Abstract

Airborne multispectral scanner images recorded in the 0.46- to 2.36-mu m region for the East Tintic mining district, Utah, were evaluated to determine their usefulness for distinguishing six types of hydrothermally altered rocks from a wide range of sedimentary and igneous rock types. Limestone, dolomite, and argillaceous rocks were of particular interest because these have spectral reflectance features that might make them difficult to separate from some of the altered rocks when these images are used.The laboratory and field evaluation of a color ratio composite image, supported by in situ spectral reflectance measurements and an alteration map compiled from a published map, shows that silicified, argillized, and pyritized rocks can be mapped in detail utilizing an intense OH absorption band centered near 2.2 mu m. This absorption band is absent or weak in most of the unaltered rocks. However, the 2.2-mu m band is also weak in the reflectance spectra representing the other three types of altered rocks--hydrothermal dolomite, calcitic volcanic rocks, and chloritized rocks. Consequently, these altered rocks are not consistently distinguished from unaltered rocks in these images. Furthermore, very pure dolomite spectra have an intense 2.33- mu m CO (super -3) absorption band that is not distinguishable from the 2.2-mu m band in these images; therefore, the pure dolomite exposures were distinguished from the silicified, argillized, and pyritized rocks through field checking. The 2.33-mu m absorption feature is weak in spectra for less pure carbonate rocks.

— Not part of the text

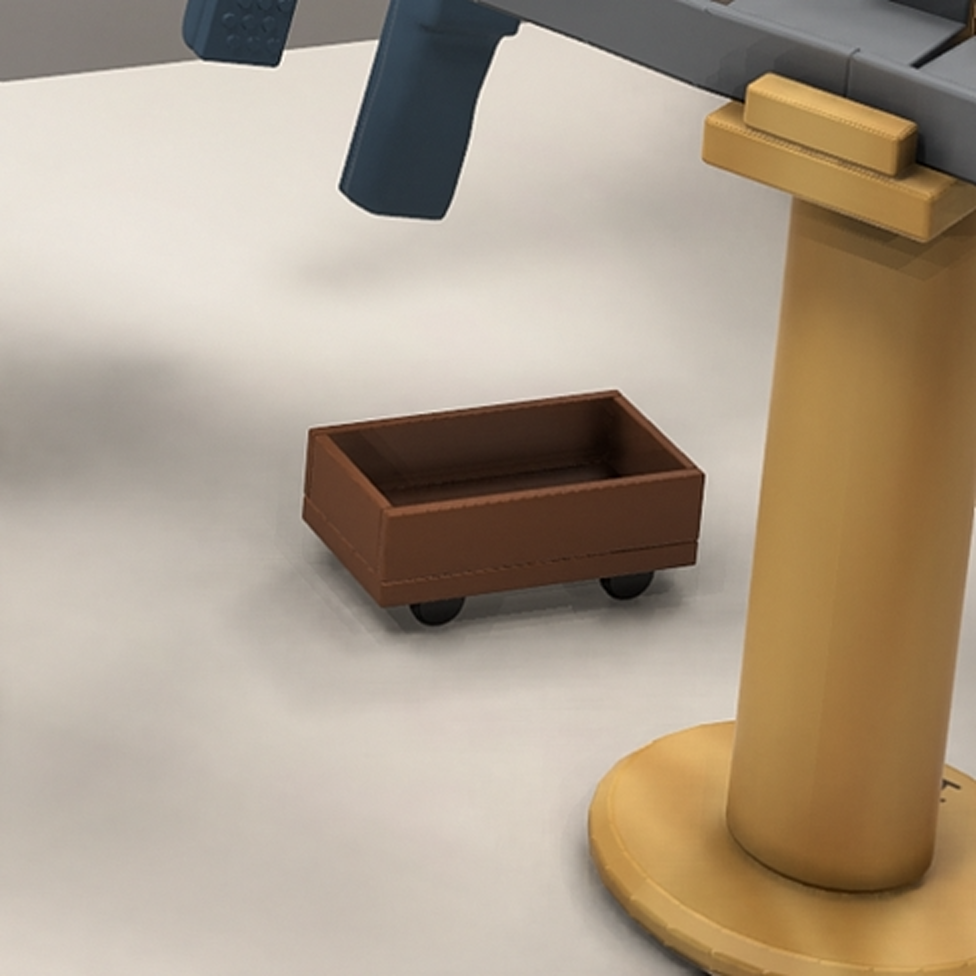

Separation of these altered rocks and local exposures of argillaceous rocks also posed problems because of their mineralogic and hence spectral reflectance similarities.These results are especially important for estimating the potential of the 1.6- and 2.2-mu m bands in the Landsat D thematic mapper for mapping altered rocks. Here, as we found in an earlier study in south-central Nevada, limonite-poor hydrothermally altered rocks that were not consistently distinguished in Landsat multispectral scanner images should be detectable using these two thematic mapper bands in combination with other bands at shorter wave-lengths. However, distinguishing among some hydrothermally altered and unaltered rocks will require other approaches, including analysis of high-spectral resolution measurements in the 2.0- and 2.5-mu m region and multispectral thermal infrared data.